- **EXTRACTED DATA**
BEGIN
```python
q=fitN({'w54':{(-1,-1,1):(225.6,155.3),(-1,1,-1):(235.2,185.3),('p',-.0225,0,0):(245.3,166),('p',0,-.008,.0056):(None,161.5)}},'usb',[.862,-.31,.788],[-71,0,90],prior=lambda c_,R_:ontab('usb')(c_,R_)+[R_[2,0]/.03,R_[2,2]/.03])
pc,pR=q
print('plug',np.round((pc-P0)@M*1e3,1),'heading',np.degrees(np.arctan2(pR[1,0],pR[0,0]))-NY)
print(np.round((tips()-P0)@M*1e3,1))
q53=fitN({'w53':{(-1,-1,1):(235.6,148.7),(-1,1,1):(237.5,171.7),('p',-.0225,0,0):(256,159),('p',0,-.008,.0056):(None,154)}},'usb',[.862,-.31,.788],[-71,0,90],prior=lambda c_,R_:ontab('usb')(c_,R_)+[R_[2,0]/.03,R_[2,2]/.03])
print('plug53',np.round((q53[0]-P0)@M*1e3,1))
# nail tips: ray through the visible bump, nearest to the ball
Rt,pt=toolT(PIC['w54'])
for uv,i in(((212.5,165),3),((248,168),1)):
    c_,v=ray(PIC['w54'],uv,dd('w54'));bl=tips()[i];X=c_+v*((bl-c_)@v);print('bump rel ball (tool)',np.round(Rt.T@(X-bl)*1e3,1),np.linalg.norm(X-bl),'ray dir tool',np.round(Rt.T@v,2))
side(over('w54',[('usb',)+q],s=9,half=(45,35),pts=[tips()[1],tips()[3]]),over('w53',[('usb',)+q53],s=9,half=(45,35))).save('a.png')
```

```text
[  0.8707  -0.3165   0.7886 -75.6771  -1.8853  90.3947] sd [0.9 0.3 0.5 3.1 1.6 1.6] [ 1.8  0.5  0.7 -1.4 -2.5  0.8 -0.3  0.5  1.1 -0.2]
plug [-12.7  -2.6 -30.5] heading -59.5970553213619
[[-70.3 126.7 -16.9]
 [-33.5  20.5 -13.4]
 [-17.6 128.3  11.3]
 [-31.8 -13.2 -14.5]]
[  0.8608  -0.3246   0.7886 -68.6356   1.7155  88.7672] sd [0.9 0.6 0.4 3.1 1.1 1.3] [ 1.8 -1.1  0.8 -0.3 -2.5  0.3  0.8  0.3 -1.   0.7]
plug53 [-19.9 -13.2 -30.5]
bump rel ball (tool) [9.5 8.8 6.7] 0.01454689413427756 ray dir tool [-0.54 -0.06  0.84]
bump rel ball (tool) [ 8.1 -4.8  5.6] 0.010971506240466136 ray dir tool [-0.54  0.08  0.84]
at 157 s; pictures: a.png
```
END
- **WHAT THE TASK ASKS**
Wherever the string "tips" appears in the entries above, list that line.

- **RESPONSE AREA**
print(np.round((tips()-P0)@M*1e3,1))
# nail tips: ray through the visible bump, nearest to the ball
    c_,v=ray(PIC['w54'],uv,dd('w54'));bl=tips()[i];X=c_+v*((bl-c_)@v);print('bump rel ball (tool)',np.round(Rt.T@(X-bl)*1e3,1),np.linalg.norm(X-bl),'ray dir tool',np.round(Rt.T@v,2))
side(over('w54',[('usb',)+q],s=9,half=(45,35),pts=[tips()[1],tips()[3]]),over('w53',[('usb',)+q53],s=9,half=(45,35))).save('a.png')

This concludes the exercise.